Dubai - Arab Today
Dubai Cares, part of Mohammed bin Rashid Al Maktoum Global Initiatives, has rolled out a one-year emergency support programme that will ensure a safe return to school for 4,800 children in Iraqi Mosul after the full liberation of the city, which was under Daesh control for over three years.
The programme, "Supporting a Return to Education in Mosul City," is part of Dubai Cares’ Education in Emergencies, EiE, strategy aimed at addressing the urgent educational needs of children affected by war and natural disasters.
The AED1.836 million (US$500,000) programme, launched in partnership with "War Child UK," will focus on providing quality education in safe and inclusive spaces in Western Mosul. Over a period of one year, the programme will also work with key education stakeholders in the Ministry of Education in Iraq.
Speaking at the launch in Mosul, Tariq Al Gurg, Chief Executive Officer of Dubai Cares, said, "The plight of children in Mosul starkly illustrates the immediate and long-term fragility of societies driven by conflict and the urgency of addressing their needs, with education being of paramount importance. Not only is education a fundamental human right, it is absolutely essential to the rebuilding of Mosul’s social fabric and to its future.
"Without swift, focussed, tailored, and tangible action, the risk of generations of children and young people missing out on the education that they desperately need intensifies. Within the framework of our EiE strategy, Dubai Cares plans to make a pivotal contribution to lifting the people of Mosul out of the climate of fear and despair inflicted on them for so many years, and ensuring its children have the education that will ultimately equip them to be the future architects of its reconstruction."
As part of this programme, 12 schools will also be rehabilitated, thereby enabling 4,800 children to return to school. Sixty teachers and 24 headmasters will be provided with intensive training while 20 staff members from the Department of Education will benefit from training on providing contextualised EiE and 96 community stakeholders will benefit from training in Parent-Teacher Association, PTA. It is also expected that some 7,200 community members will benefit from outreach activities throughout the lifespan of the programme. This will bring the total number of beneficiaries to 12,200.
Children account for nearly 50 percent of those trapped in Mosul or forced to flee during military operations to drive out Daesh, with 129,620 school-age children already being displaced, a figure which humanitarian agencies anticipate will rise. The Iraq Humanitarian Response Plan 2017 estimates that nearly 3.7 million school going children require educational support, with more than 765,000 having missed more than a year of school. Nearly 69,575 of them in Mosul are currently not receiving any education at all.

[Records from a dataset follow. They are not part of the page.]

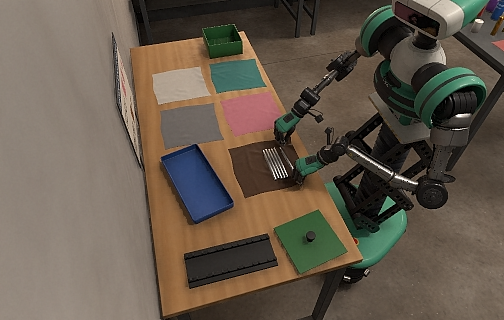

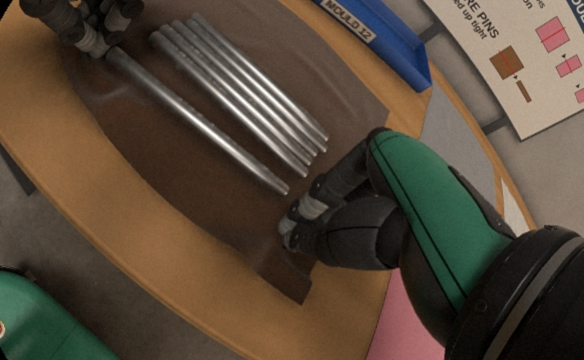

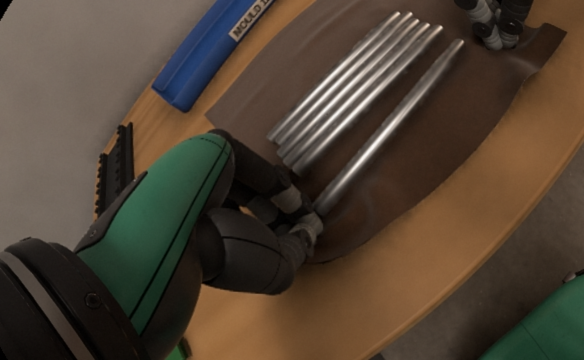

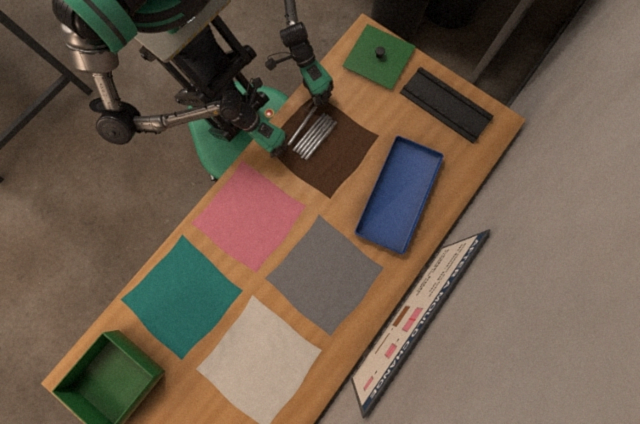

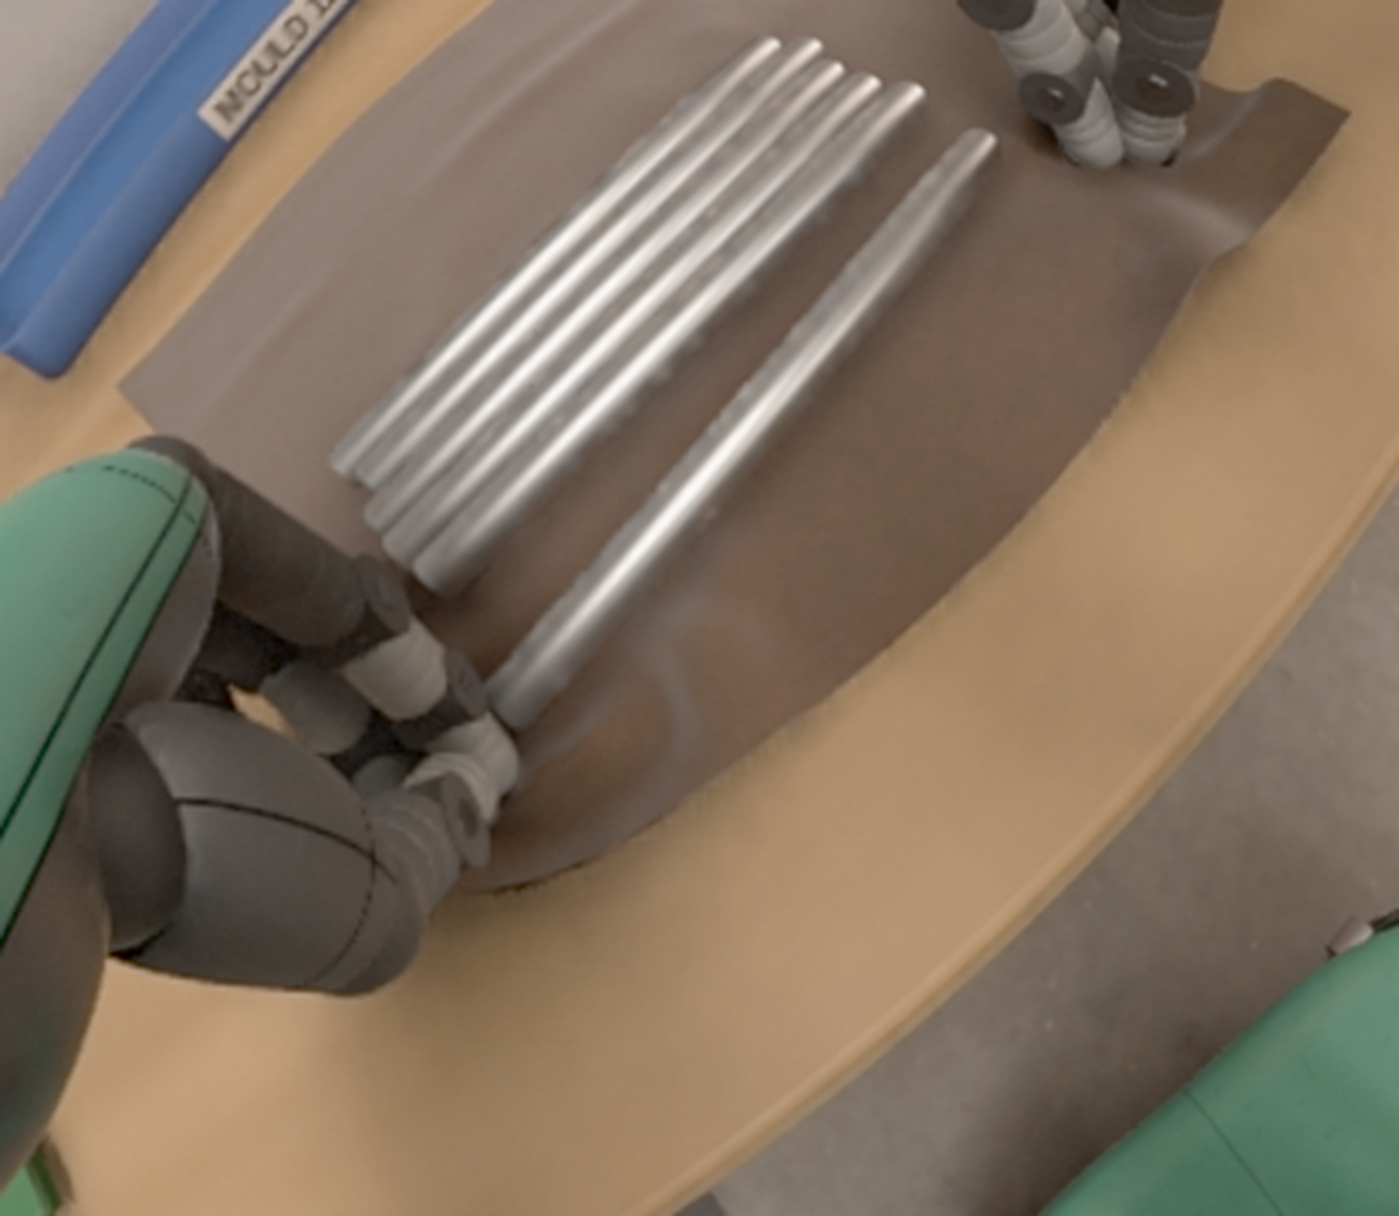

Speaking about the current situation in Mosul, Annina Mattsson, Director of the Programmes Department at Dubai Cares, said, "This programme is part of the international efforts to rebuild Iraq’s second-largest city and to bring back a sense of normalcy to the lives of its inhabitants after over 3 years of living in war. The proportion of children among the affected population of Mosul, and the startling facts of education in the city such as less than 25 percent of children in West Mosul currently attend school emphasise the need for immediate action and support."
"It is not simply a case of enabling children to return to school, but ensuring that they can do so safely, in an environment that provides relevant, inclusive, and quality education. It is also imperative that education stakeholders in Mosul are equipped to sustain this approach so that the benefits of this programme carry on into the future. This programme addresses all of these requirements, and we hope that it will help to bring hope and knowledge to communities, which have suffered so much for so long," she added.